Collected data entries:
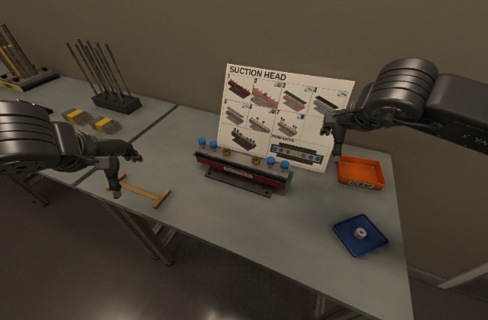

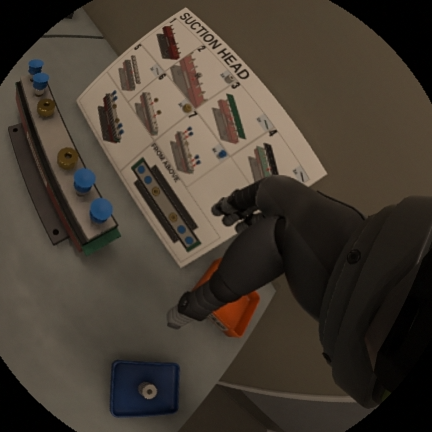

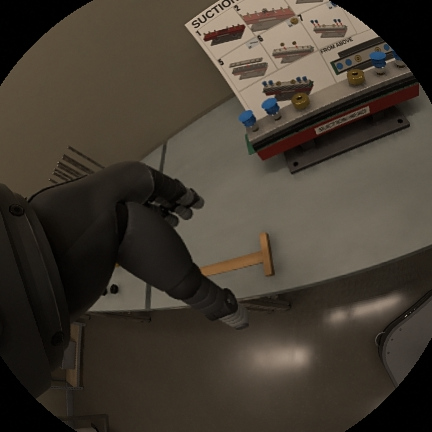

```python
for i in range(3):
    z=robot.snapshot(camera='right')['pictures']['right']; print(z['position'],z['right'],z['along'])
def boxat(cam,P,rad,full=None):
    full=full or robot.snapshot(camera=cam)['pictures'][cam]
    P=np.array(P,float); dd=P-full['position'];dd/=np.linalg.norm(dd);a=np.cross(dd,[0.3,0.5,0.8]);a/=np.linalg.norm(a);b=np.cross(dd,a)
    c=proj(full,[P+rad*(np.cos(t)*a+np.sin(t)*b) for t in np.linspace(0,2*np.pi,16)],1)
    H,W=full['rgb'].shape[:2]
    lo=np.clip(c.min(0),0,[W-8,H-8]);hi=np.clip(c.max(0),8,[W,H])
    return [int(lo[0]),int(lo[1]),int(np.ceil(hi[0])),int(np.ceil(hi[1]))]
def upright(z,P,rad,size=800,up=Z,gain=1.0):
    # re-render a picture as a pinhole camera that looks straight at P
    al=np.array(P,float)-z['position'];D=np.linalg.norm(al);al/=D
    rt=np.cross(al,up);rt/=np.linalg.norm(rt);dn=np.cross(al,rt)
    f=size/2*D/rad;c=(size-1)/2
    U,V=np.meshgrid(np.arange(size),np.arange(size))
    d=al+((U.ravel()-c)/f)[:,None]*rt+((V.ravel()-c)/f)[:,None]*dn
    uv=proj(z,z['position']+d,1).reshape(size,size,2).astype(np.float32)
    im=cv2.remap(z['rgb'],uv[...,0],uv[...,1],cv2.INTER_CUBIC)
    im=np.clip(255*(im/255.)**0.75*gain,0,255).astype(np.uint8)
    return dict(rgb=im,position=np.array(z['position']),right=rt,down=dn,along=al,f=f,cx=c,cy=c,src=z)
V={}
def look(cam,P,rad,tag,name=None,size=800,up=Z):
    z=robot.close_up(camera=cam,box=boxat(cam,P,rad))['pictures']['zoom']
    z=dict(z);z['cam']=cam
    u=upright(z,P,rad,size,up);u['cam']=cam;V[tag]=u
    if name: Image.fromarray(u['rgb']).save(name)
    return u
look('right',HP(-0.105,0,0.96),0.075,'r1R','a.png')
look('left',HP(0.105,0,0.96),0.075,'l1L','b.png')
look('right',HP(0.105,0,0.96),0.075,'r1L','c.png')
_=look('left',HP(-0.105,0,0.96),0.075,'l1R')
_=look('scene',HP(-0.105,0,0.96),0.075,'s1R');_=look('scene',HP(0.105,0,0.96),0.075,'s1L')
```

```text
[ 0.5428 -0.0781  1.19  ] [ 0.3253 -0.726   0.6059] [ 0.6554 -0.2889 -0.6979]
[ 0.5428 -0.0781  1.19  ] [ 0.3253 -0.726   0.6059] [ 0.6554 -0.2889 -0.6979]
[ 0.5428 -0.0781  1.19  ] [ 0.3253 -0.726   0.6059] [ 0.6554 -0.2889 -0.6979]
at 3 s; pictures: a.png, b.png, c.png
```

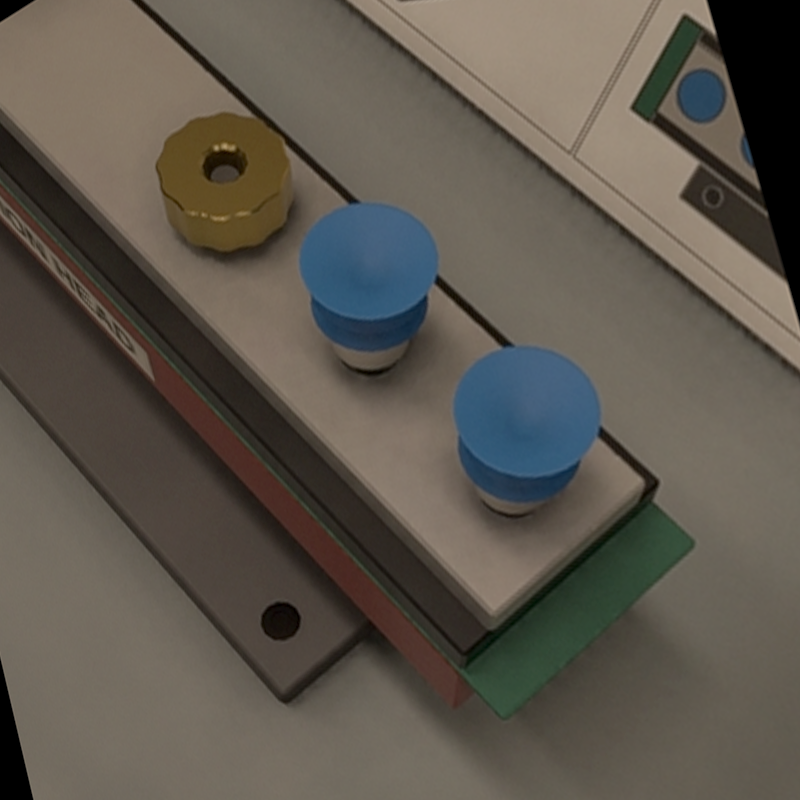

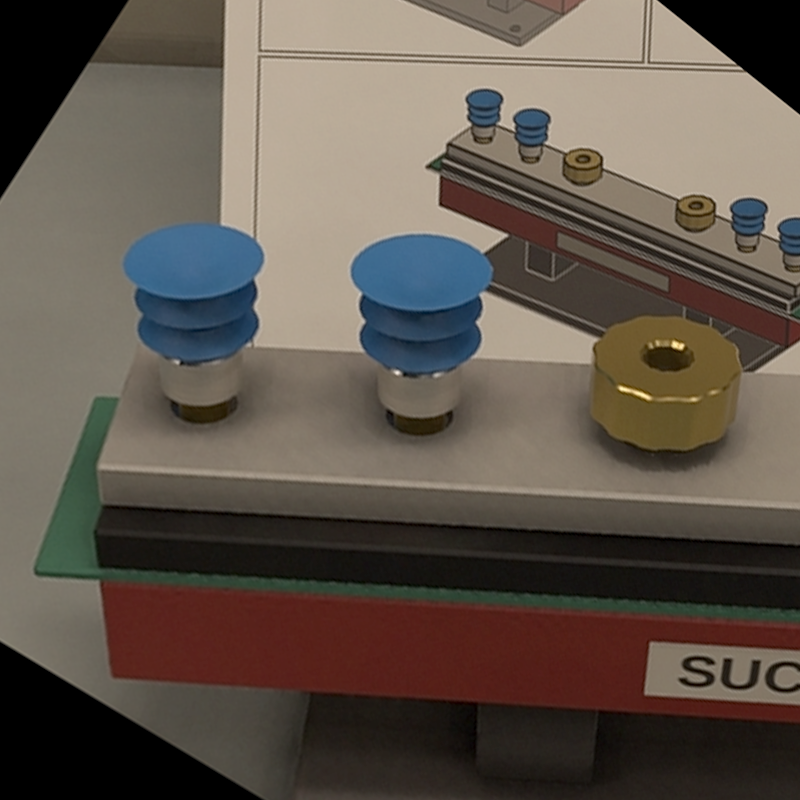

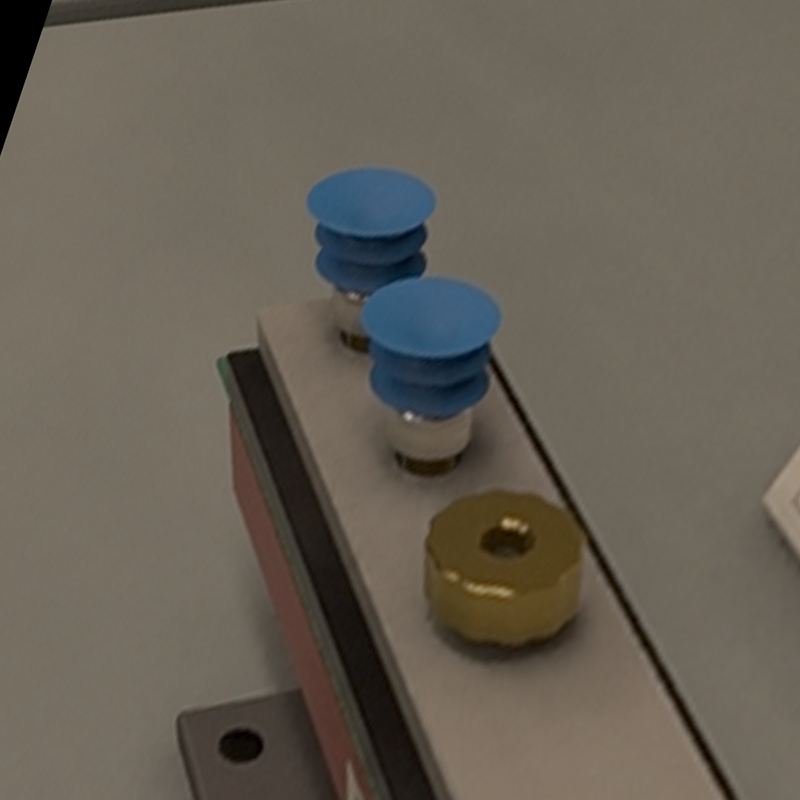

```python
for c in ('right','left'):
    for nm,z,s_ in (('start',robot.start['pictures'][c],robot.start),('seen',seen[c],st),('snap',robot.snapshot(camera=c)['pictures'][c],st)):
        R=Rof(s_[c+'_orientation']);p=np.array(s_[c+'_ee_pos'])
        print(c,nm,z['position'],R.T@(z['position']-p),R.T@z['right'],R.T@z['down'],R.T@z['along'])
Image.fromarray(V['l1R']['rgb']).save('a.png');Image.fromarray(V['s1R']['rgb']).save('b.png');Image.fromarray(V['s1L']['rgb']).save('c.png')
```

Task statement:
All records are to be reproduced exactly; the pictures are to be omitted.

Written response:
```python
for i in range(3):
    z=robot.snapshot(camera='right')['pictures']['right']; print(z['position'],z['right'],z['along'])
def boxat(cam,P,rad,full=None):
    full=full or robot.snapshot(camera=cam)['pictures'][cam]
    P=np.array(P,float); dd=P-full['position'];dd/=np.linalg.norm(dd);a=np.cross(dd,[0.3,0.5,0.8]);a/=np.linalg.norm(a);b=np.cross(dd,a)
    c=proj(full,[P+rad*(np.cos(t)*a+np.sin(t)*b) for t in np.linspace(0,2*np.pi,16)],1)
    H,W=full['rgb'].shape[:2]
    lo=np.clip(c.min(0),0,[W-8,H-8]);hi=np.clip(c.max(0),8,[W,H])
    return [int(lo[0]),int(lo[1]),int(np.ceil(hi[0])),int(np.ceil(hi[1]))]
def upright(z,P,rad,size=800,up=Z,gain=1.0):
    # re-render a picture as a pinhole camera that looks straight at P
    al=np.array(P,float)-z['position'];D=np.linalg.norm(al);al/=D
    rt=np.cross(al,up);rt/=np.linalg.norm(rt);dn=np.cross(al,rt)
    f=size/2*D/rad;c=(size-1)/2
    U,V=np.meshgrid(np.arange(size),np.arange(size))
    d=al+((U.ravel()-c)/f)[:,None]*rt+((V.ravel()-c)/f)[:,None]*dn
    uv=proj(z,z['position']+d,1).reshape(size,size,2).astype(np.float32)
    im=cv2.remap(z['rgb'],uv[...,0],uv[...,1],cv2.INTER_CUBIC)
    im=np.clip(255*(im/255.)**0.75*gain,0,255).astype(np.uint8)
    return dict(rgb=im,position=np.array(z['position']),right=rt,down=dn,along=al,f=f,cx=c,cy=c,src=z)
V={}
def look(cam,P,rad,tag,name=None,size=800,up=Z):
    z=robot.close_up(camera=cam,box=boxat(cam,P,rad))['pictures']['zoom']
    z=dict(z);z['cam']=cam
    u=upright(z,P,rad,size,up);u['cam']=cam;V[tag]=u
    if name: Image.fromarray(u['rgb']).save(name)
    return u
look('right',HP(-0.105,0,0.96),0.075,'r1R','a.png')
look('left',HP(0.105,0,0.96),0.075,'l1L','b.png')
look('right',HP(0.105,0,0.96),0.075,'r1L','c.png')
_=look('left',HP(-0.105,0,0.96),0.075,'l1R')
_=look('scene',HP(-0.105,0,0.96),0.075,'s1R');_=look('scene',HP(0.105,0,0.96),0.075,'s1L')
```

```text
[ 0.5428 -0.0781  1.19  ] [ 0.3253 -0.726   0.6059] [ 0.6554 -0.2889 -0.6979]
[ 0.5428 -0.0781  1.19  ] [ 0.3253 -0.726   0.6059] [ 0.6554 -0.2889 -0.6979]
[ 0.5428 -0.0781  1.19  ] [ 0.3253 -0.726   0.6059] [ 0.6554 -0.2889 -0.6979]
at 3 s; pictures: a.png, b.png, c.png
```




```python
for c in ('right','left'):
    for nm,z,s_ in (('start',robot.start['pictures'][c],robot.start),('seen',seen[c],st),('snap',robot.snapshot(camera=c)['pictures'][c],st)):
        R=Rof(s_[c+'_orientation']);p=np.array(s_[c+'_ee_pos'])
        print(c,nm,z['position'],R.T@(z['position']-p),R.T@z['right'],R.T@z['down'],R.T@z['along'])
Image.fromarray(V['l1R']['rgb']).save('a.png');Image.fromarray(V['s1R']['rgb']).save('b.png');Image.fromarray(V['s1L']['rgb']).save('c.png')
```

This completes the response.